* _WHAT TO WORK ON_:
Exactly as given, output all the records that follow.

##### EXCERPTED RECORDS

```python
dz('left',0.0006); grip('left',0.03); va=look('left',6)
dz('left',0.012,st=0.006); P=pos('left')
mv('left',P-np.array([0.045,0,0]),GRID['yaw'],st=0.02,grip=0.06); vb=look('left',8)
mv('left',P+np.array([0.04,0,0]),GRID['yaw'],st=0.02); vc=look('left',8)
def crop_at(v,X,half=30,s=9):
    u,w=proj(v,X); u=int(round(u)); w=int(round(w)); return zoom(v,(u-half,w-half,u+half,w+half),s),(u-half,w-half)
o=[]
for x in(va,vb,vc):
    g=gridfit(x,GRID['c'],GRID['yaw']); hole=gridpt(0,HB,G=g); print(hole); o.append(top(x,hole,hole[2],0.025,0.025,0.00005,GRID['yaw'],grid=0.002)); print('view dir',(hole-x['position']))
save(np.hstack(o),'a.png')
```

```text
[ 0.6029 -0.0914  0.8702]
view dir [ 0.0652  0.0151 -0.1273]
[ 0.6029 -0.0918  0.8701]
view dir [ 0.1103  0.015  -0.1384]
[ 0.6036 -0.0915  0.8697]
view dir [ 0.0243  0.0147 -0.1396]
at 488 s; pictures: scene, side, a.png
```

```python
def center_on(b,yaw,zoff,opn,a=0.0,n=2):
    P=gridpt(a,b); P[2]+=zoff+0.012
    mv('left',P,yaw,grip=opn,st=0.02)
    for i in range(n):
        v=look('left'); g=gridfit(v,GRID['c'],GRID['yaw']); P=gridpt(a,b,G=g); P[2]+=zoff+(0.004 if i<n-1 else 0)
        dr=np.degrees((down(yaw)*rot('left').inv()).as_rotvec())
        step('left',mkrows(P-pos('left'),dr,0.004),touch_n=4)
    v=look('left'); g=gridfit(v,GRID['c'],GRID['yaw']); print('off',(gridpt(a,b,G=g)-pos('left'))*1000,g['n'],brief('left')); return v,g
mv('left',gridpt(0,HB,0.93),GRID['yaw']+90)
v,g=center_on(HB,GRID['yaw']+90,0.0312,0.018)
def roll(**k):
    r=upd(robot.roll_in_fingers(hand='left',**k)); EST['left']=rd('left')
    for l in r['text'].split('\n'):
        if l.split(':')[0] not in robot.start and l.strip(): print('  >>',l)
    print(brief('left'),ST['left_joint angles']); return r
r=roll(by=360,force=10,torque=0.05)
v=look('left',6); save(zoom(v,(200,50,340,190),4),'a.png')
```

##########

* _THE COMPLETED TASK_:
```python
dz('left',0.0006); grip('left',0.03); va=look('left',6)
dz('left',0.012,st=0.006); P=pos('left')
mv('left',P-np.array([0.045,0,0]),GRID['yaw'],st=0.02,grip=0.06); vb=look('left',8)
mv('left',P+np.array([0.04,0,0]),GRID['yaw'],st=0.02); vc=look('left',8)
def crop_at(v,X,half=30,s=9):
    u,w=proj(v,X); u=int(round(u)); w=int(round(w)); return zoom(v,(u-half,w-half,u+half,w+half),s),(u-half,w-half)
o=[]
for x in(va,vb,vc):
    g=gridfit(x,GRID['c'],GRID['yaw']); hole=gridpt(0,HB,G=g); print(hole); o.append(top(x,hole,hole[2],0.025,0.025,0.00005,GRID['yaw'],grid=0.002)); print('view dir',(hole-x['position']))
save(np.hstack(o),'a.png')
```

```text
[ 0.6029 -0.0914  0.8702]
view dir [ 0.0652  0.0151 -0.1273]
[ 0.6029 -0.0918  0.8701]
view dir [ 0.1103  0.015  -0.1384]
[ 0.6036 -0.0915  0.8697]
view dir [ 0.0243  0.0147 -0.1396]
at 488 s; pictures: scene, side, a.png
```

```python
def center_on(b,yaw,zoff,opn,a=0.0,n=2):
    P=gridpt(a,b); P[2]+=zoff+0.012
    mv('left',P,yaw,grip=opn,st=0.02)
    for i in range(n):
        v=look('left'); g=gridfit(v,GRID['c'],GRID['yaw']); P=gridpt(a,b,G=g); P[2]+=zoff+(0.004 if i<n-1 else 0)
        dr=np.degrees((down(yaw)*rot('left').inv()).as_rotvec())
        step('left',mkrows(P-pos('left'),dr,0.004),touch_n=4)
    v=look('left'); g=gridfit(v,GRID['c'],GRID['yaw']); print('off',(gridpt(a,b,G=g)-pos('left'))*1000,g['n'],brief('left')); return v,g
mv('left',gridpt(0,HB,0.93),GRID['yaw']+90)
v,g=center_on(HB,GRID['yaw']+90,0.0312,0.018)
def roll(**k):
    r=upd(robot.roll_in_fingers(hand='left',**k)); EST['left']=rd('left')
    for l in r['text'].split('\n'):
        if l.split(':')[0] not in robot.start and l.strip(): print('  >>',l)
    print(brief('left'),ST['left_joint angles']); return r
r=roll(by=360,force=10,torque=0.05)
v=look('left',6); save(zoom(v,(200,50,340,190),4),'a.png')
```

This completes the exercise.